Insurance Claims Specialist

JOB SUMMARY:

The Insurance Claims Specialist will be responsible for overseeing, investigating, and managing insurance claims for Workers' Compensation, Employment Practices Liability Insurance (EPLI), General Liability (GL), and Professional Liability (PL) for our assisted living organization with communities across New York and New Jersey. The Insurance Claims Specialist will work closely with the VP of Risk Management mitigating risks, promoting a safe environment for both residents and staff, supporting operational risk initiatives, and safeguarding company resources.
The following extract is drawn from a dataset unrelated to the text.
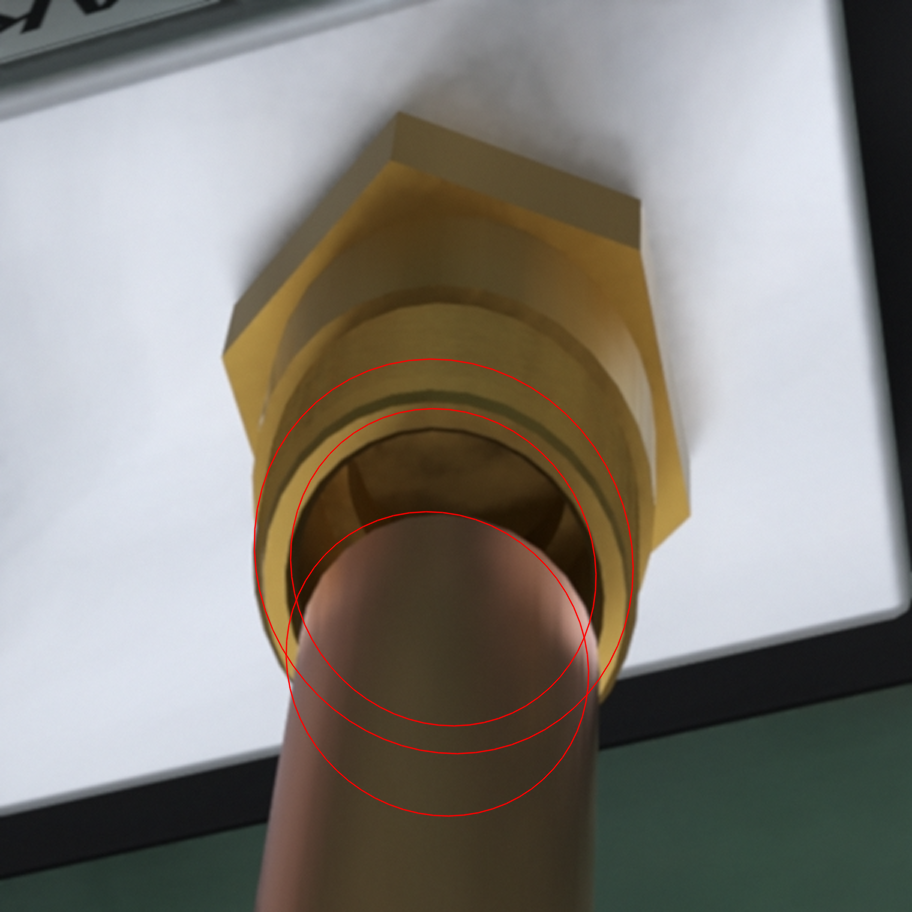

This role is integral to supporting the financial health of the organization by collaborating closely with the finance team ensuring accurate invoicing, providing actionable data analysis, ensuring compliance and optimizing claims outcomes.

 

DUTIES AND KEY RESPONSIBILITIES:

  1. Claims Management and Oversight
    • Manage and oversee workers' compensation, EPLI, GL, and PL claims from initial reporting through resolution.
    • Respond to inquiries and concerns regarding new and existing claims
    • Conduct timely and thorough investigations, coordinating with internal and external stakeholders, requesting/reviewing witness statements, video footage etc. and ensure all claims are accurately documented and supported.
    • Collaborate with claim and broker partners, build and maintain strong relationships to ensure effective claims handling and dispute resolution.
    • Maintain clear, consistent communication with Vice President of Risk Management, various team members, business partners, and other stakeholders regarding claims handling and their resolutions.
  2. Compliance and Reporting
    • Ensure all claims processes adhere to state regulations and company policies, maintaining compliance with industry standards.
    • Prepare and maintain regular reports on claims status, costs, and outcomes for internal review and regulatory purposes.
    • Monitor claim trends and identify risk mitigation opportunities.
  3. Financial Coordination and Invoicing
    • Coordinate with the finance team to ensure accurate claims invoicing, payment tracking, and budgeting.
    • Support the finance team with forecasting and financial planning related to insurance claims and associated expenses.
    • Work with finance team to place and monitor appropriate reserves and allocate funds.
  4. Data Analytics and Reporting
    • Analyze claims data to provide insights into claim trends, financial impact, and risk management strategies.
    • Develop and maintain dashboards and reporting tools to communicate claims data with key stakeholders.
    • Use data insights to recommend and implement improvements to claims processes and cost-saving initiatives.
  5. Collaboration and Communication
    • Work closely with VP of Risk Management, finance, HR, and community leadership teams to streamline claims processing and minimize organizational risk.
    • Serve as a primary point of contact for insurance carriers, third-party administrators, and internal teams on claims-related matters.
    • Provide regular updates to management on claims status, strategic initiatives, and risk trends.
    • Educate team members and on-site staff about claim reporting procedures, documentation best practices, and risk mitigation strategies.
    • Assist in training sessions on safety and risk prevention, fostering a culture of proactive incident management.

 

QUALIFICATIONS:

  • 3-5 years of experience in insurance claims management, preferably within the healthcare or assisted living industry.
  • Associate’s degree required. 
  • Excellent customer service skills
  • Strong analytical and problem-solving skills to investigate and diagnose claim driven issues
  • Aptitude to investigate complaints for facts and recommend resolutions in a timely manner
  • Exceptional interpersonal, verbal, and written communication skills
  • Proven customer relationship and conflict resolution skills
  • Ability to develop and maintain strong working relationships with internal and external parties
  • Strong attention to detail and accuracy in data entry and record keeping
  • Must be willing to travel to various community locations for meetings, investigations, and internal audits as required.